Member of the Senate
- Incumbent
- Assumed office 21 October 2025

Minister of Interior
- In office December 2021 – June 2024
- Succeeded by: Vincent Biruta

= Alfred Gasana =

Rwandan politician

Alfred Gasana is a Rwandan politician who has been member of the Senate since October 2025. He served as minister of interior between December 2021 and June 2024.

==Career==
In 2003 Gasana became a member of the Chamber of Deputies for the Rwandan Patriotic Front. In 2010, Gasana was elected chairperson of the Parliamentary Standing Committee on Political and Legal Affairs, replacing Bernadette Kanzayire.
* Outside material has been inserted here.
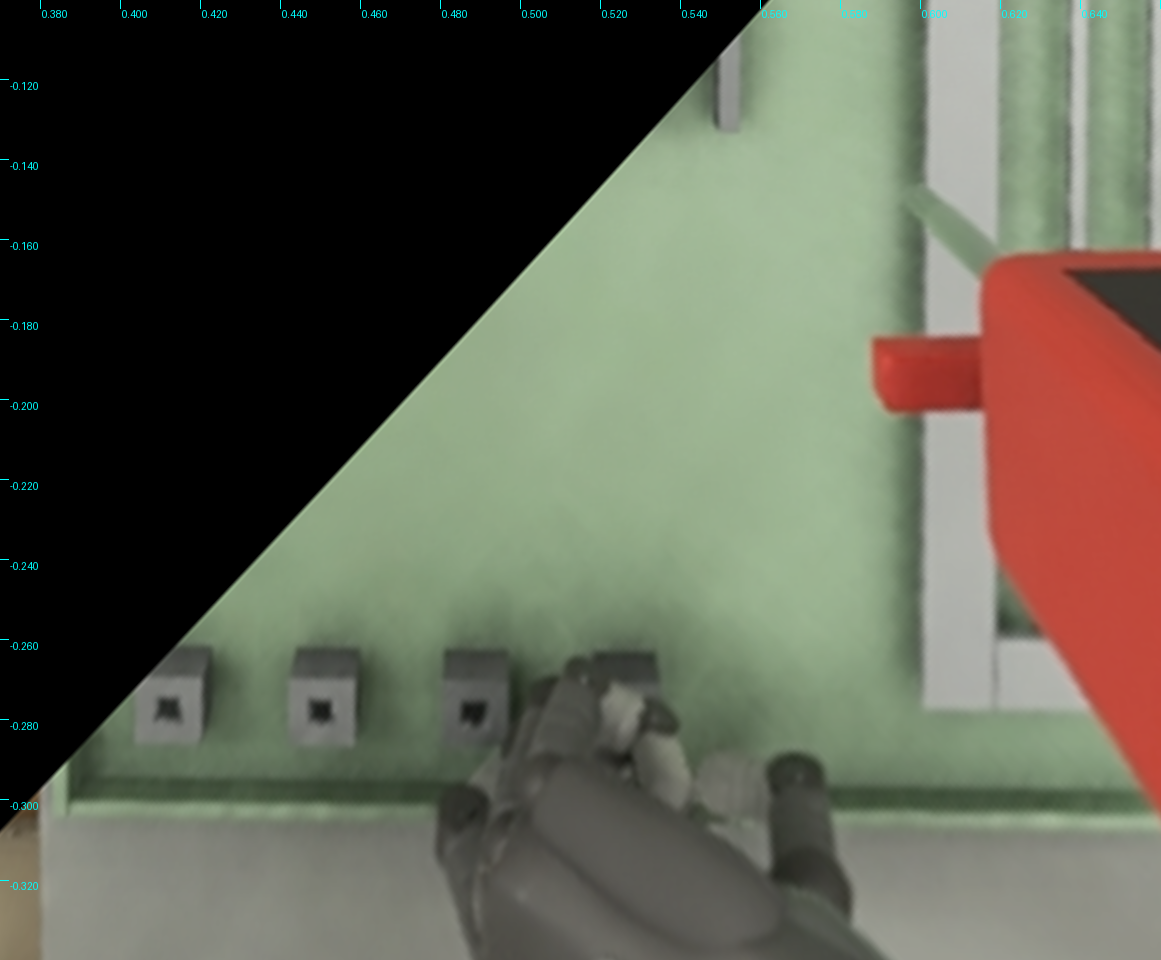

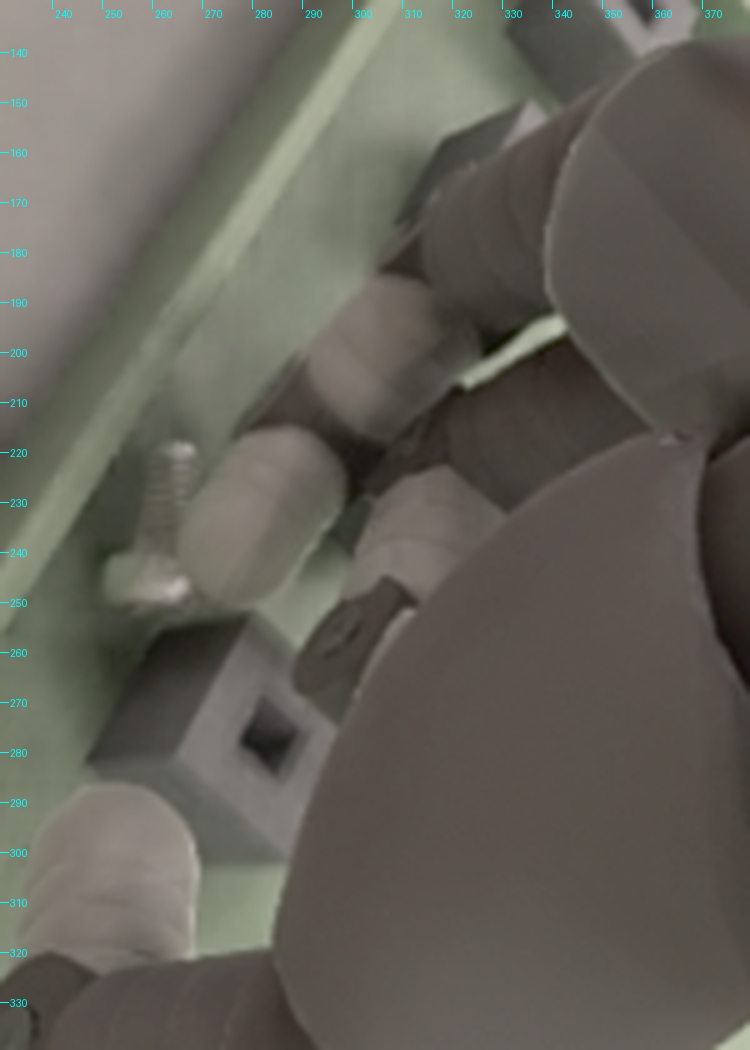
Prior to that Gasana headed the Parliamentary Standing Committee on Security and National Sovereignty.

Gasana at one point served as director general of internal security at the National Intelligence and Security Service. While in this position, Gasana became Minister of Interior of the newly re-created ministry in December 2021. His term as minister ended in June 2024 and he was replaced by Vincent Biruta.

In January 2025, Dutch newspaper NRC Handelsblad reported that the Rwandan government had nominated Gasana for the position of Rwandan ambassador to the Netherlands but that the Dutch government had refused this nomination. The Dutch government did not confirm he had been refused.

On 21 October 2025 Gasana together with Valentine Uwamariya was appointed to the Senate by Rwandan president Paul Kagame, replacing Epiphanie Kanziza and André Twahirwa.